How to improve your journaling with the help of famous diarists.
In the past few years, journaling and self-authorship gained popularity among literary enthusiasts as well as people who took an interest in psychology, psychoanalysis, or self-development in general.
I would like to tell you about the best journals I’ve read in recent years and how they can help you improve your self-discovery journey.
- Witold Gombrowicz- Diaries (1953–1969)
Fleeing Poland shortly after the start of the Second World War, Gombrowicz settled in Buenos Aires, Argentina.
He started keeping a diary in order for him to record his reactions to the literary critics’ responses to his novels and the political climate which was ever-changing in Europe of the 1940s. In this Diaries you can find commentaries on philosophy, the role of a nation in the development and growth of an artist, the hypocrisy of the emigree writers of the Polish scene, the love-hate relationship between Gombrowicz and Poland, his admiration and disgust for certain novelists and much more.
Gombrowicz’s approach can help us to take the banalest aspects of life and turn them into studies about ourselves by taking a deeper look at how we react to day-to-day life.
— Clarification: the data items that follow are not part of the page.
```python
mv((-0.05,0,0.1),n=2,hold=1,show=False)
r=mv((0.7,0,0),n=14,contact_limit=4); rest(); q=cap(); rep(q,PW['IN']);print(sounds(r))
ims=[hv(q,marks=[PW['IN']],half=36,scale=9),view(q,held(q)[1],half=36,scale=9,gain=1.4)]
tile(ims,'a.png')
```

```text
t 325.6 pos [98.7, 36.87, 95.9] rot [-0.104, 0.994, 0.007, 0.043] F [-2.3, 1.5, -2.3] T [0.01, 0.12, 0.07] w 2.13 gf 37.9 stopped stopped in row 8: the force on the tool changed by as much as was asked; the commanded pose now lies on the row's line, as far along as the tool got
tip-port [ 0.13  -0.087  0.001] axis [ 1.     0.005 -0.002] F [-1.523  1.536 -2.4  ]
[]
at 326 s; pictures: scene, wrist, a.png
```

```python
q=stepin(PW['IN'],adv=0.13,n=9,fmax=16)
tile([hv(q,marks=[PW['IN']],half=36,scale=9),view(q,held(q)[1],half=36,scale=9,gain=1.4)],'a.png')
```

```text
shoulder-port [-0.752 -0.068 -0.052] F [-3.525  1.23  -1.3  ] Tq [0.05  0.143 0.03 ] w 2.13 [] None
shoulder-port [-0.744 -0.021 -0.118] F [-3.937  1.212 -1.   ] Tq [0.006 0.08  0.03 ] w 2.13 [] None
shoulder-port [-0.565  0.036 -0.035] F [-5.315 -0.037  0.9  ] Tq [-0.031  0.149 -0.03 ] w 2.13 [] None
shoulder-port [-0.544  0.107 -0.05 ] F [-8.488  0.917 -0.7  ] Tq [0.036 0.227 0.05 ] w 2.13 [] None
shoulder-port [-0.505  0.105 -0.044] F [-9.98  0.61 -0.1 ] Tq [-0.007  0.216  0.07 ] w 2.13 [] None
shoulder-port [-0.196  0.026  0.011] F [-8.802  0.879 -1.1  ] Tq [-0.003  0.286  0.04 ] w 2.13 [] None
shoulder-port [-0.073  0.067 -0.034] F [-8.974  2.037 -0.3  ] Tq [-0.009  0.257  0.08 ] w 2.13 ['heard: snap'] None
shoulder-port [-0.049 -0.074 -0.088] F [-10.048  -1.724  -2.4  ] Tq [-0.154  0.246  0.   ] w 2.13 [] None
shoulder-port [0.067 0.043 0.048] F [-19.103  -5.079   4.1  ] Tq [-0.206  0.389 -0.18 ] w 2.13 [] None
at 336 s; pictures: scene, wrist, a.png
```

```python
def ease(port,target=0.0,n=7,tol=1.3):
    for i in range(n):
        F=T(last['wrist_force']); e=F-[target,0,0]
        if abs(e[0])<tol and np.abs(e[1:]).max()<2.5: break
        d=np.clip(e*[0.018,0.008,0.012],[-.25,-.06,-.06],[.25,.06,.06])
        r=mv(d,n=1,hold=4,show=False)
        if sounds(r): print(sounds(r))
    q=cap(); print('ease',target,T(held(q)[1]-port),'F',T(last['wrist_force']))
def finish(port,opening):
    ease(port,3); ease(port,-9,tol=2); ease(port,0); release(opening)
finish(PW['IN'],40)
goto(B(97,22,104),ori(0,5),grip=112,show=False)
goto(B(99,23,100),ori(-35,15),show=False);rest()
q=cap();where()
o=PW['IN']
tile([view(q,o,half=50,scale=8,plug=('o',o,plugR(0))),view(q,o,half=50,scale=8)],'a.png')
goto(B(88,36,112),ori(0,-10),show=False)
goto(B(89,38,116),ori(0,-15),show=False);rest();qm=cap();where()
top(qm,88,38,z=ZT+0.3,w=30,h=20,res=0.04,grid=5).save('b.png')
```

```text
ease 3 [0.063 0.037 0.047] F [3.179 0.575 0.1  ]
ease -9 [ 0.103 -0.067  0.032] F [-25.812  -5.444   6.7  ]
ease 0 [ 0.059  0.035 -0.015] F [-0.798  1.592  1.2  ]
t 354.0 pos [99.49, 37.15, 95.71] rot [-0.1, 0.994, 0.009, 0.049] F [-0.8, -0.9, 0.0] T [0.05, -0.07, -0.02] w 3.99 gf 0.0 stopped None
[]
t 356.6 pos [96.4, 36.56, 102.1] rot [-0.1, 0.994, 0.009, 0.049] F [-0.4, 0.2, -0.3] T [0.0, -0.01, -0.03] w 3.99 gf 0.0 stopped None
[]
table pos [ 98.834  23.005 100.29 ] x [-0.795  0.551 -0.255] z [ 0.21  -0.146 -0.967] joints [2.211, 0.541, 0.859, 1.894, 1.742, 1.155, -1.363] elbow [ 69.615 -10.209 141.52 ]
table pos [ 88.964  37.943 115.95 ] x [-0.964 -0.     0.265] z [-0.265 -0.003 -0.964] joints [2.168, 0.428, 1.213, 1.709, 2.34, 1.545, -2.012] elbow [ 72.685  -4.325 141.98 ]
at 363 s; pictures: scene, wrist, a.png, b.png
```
By recalling aphorisms and quotes, ideas, and characters from other novels, Gombrowicz shows us the power of our mind when tested with the upmost difficult questions on subjects we have dwelled on.
2. Gustave Flaubert- Memoirs of a Madman
Written by a young Flaubert, this short piece shows us that his famous nickname of “martyr of style” was well deserved.
Flaubert used to spend a week or more working on just one page, and by judging his Memoirs, we can have a glimpse of what he was about to become.
Memoirs deal mainly with the turmoil of being a young man, trying to balance morality, religion, and the lack of both, all the while committing oneself fully to the literary arts. Flaubert portrays with grace what youthfulness can do if it is wasted and how to prevent such a tragedy.
If you were not necessarily impressed by Madame Bovary, I would urge you to take a look at Memoirs and I promise you will have a completely new understanding of Flaubert as a novelist.
3. Karl Ove Knausgaard- My Struggle
Probably the most famous one in here, My Struggle fascinated the literary scene for the past 10 years.
Written without any inhibitions, but also with a lot of shame, My Struggle spans over 3,500 pages, detailing a family man’s everyday life, including the most boring and the most painful aspects of it.
Going from page to page, you can find a paragraph about making tea and another one about the death of a family member. From raising children and dealing with their tantrums, to descriptions of nature.
Knausgaard’s easy flowing prose combined with a thoughtful expression shows us why we all can produce high-quality literature only if we pondered about our lives in a different manner. By rising above the self, we can have a more clear view of what it means to be us, therefore making it easier to explain to others.
Whatever style or approach you choose, journaling will help you answer questions about yourself you’ve been asking for the longest time. Whether it is laboring on finding “the perfect word” or going on about your daily life, journaling is a solution that holds a lot of therapeutic power.